To determine whether a subject had Impingement or not, two tests were administered. –

-Hawkins-Kennedy Test.

***DON’T just have your friend do this. This is a hands-on test meant for use by a clinician that provokes pain to get a diagnosis. If you don’t have the word “Doctor” in front of your name, you shouldn’t be doing this to someone. End Rant.***

The second test looked for a pain during a shoulder arcArc

If these tests were positive for pain, the subject was placed in the Impingement group. If the tests were negative, and the subject had experienced no pain for the previous 72 hours during training or daily living, they were placed in the Non-impingement group.

There were three areas of testing: Muscle Strength, Muscle Strength Ratios, and Active Range of Motion

Muscle Strength

The first attribute tested was muscle strength. The researchers looked at five muscle group’s strength levels, using a hand digital dynamometer. These muscle groups were the shoulder abductor group, external rotators, internal rotators, and the upper and lower trapezius muscles.

Muscle Strength Ratios

After these values were obtained the ratios of these groups’ strength levels were compared with one another. The relationships examined were:

-Internal Rotator Strength to External Rotator Strength

-Shoulder Abductor strength to External Rotator Strength

-Upper Trapezius Strength to Lower Trapezius Strength

Active Range of Motion

The researches examined each subjects active flexion, abduction, external rotation and internal rotation using a goniometer, a device used to measure joint angles.

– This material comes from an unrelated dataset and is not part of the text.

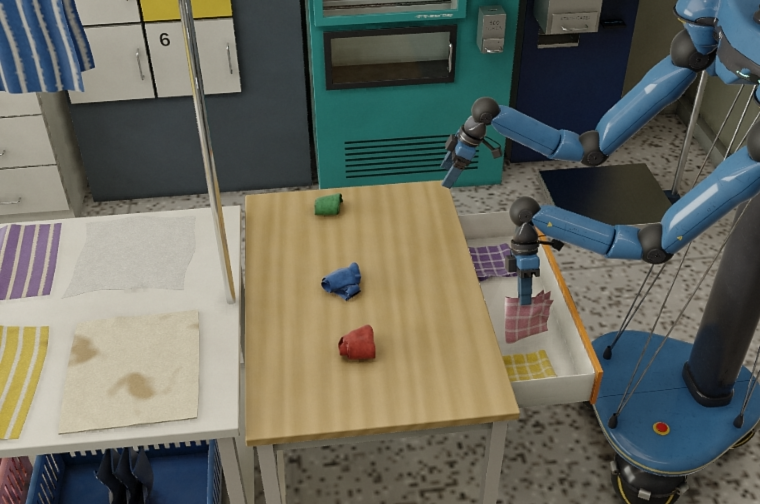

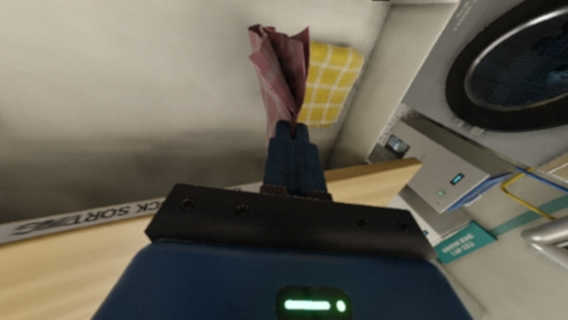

External and Internal Rotation


After all the data had been collected, certain trends existed.

-Shoulder External Rotators and the Lower Trapezius muscles were significantly weaker in individuals with Impingement Syndrome compared to individuals without.

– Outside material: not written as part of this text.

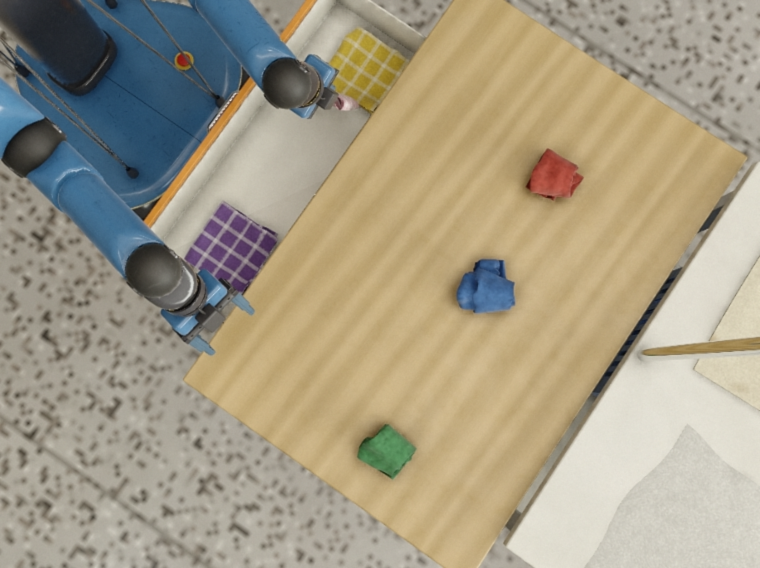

-The strength ratio of Internal Rotators vs. External Rotators was significantly skewed towards Internal Rotators (Internal Rotators were way stronger than the external rotators) in individuals with Impingement.

-The strength ratio of Abductors vs. External Rotators was significantly skewed towards the Abductors in individuals with Impingement.

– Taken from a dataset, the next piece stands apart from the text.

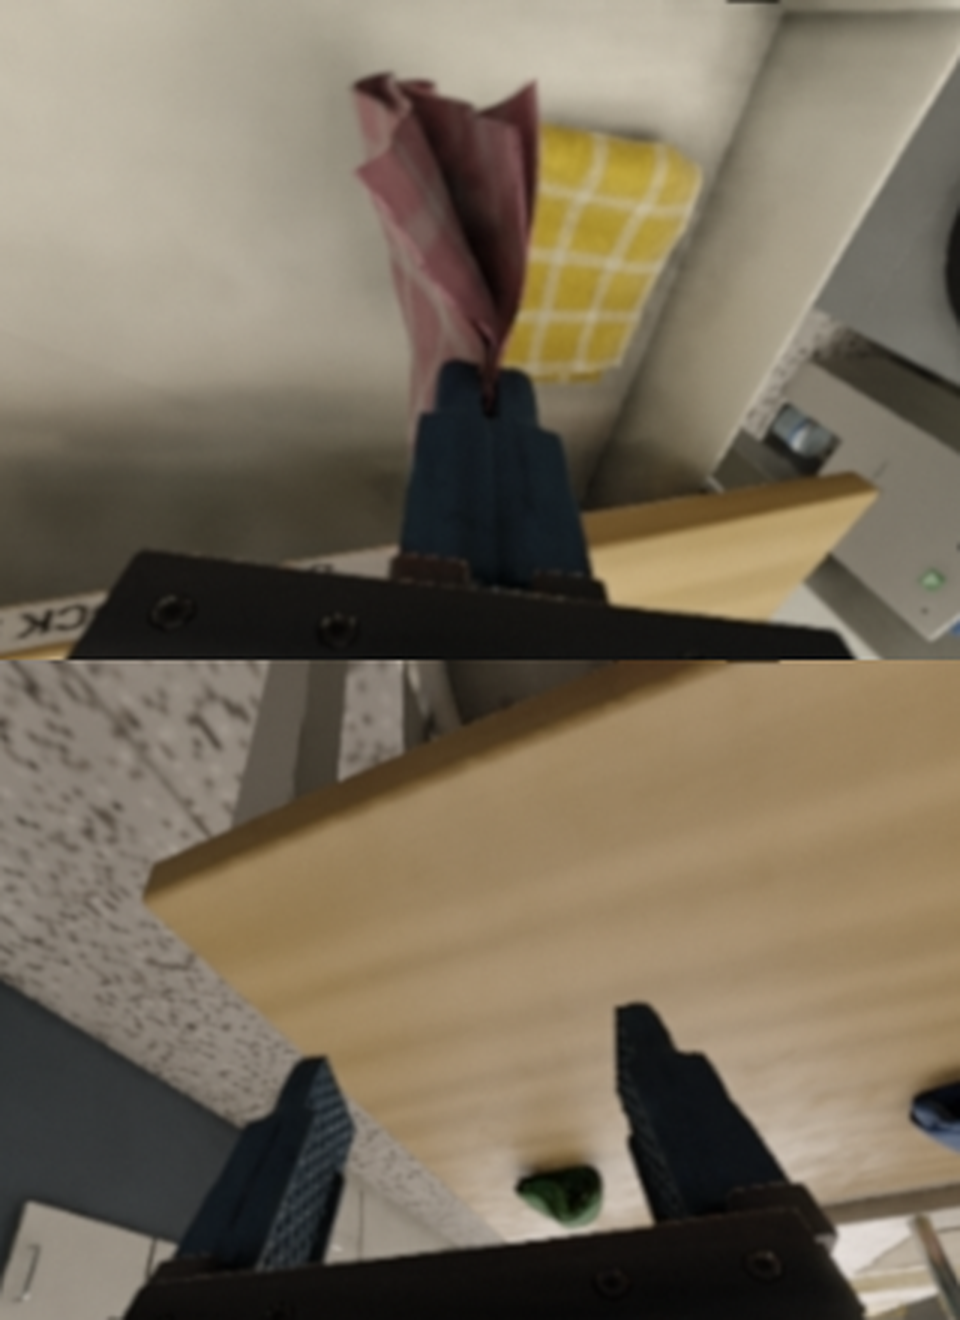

-The strength ratio of Lower Trapezius vs. Upper Trapezius was significantly skewed towards the Upper Traps in individuals with impingement.

-Individuals with Impingement had significantly less Internal AND External Rotation than individuals without impingement.


-One takeaway from this study is the importance of shoulder external rotator and lower trapezius strength. Keeping these muscles and groups of muscles strong help keep the “ball” of the humerus centered in the shoulder socket. The shoulder relies on a relatively large amount of soft tissue to keep the joint centered, so a weakness in certain groups may allow the ball to creep out of the center position. Poor position means a higher chance of running out of room during a movement, and therefore a higher chance of trapping soft tissue and getting impingement. It seems external rotators and lower traps tend to be weaker in individuals with impingement, so it miiight be a good idea to keep them strong. Here are some simple and effective exercises to address that.


-Another takeaway I got from this study was discrepancy in strength that was related to shoulder impingement.

It’s seems as if people can be pulled into internal rotation if they neglect proper form during training, or have certain lifestyle factors, such as sitting at a computer for extended periods of time, drive for extended periods of time, or have poor posture (the standard climber hunchback). All these can lead to an imbalance in which our joint position and muscle strength is skewed towards shoulder internal rotation and lead to a weakness in our external rotators.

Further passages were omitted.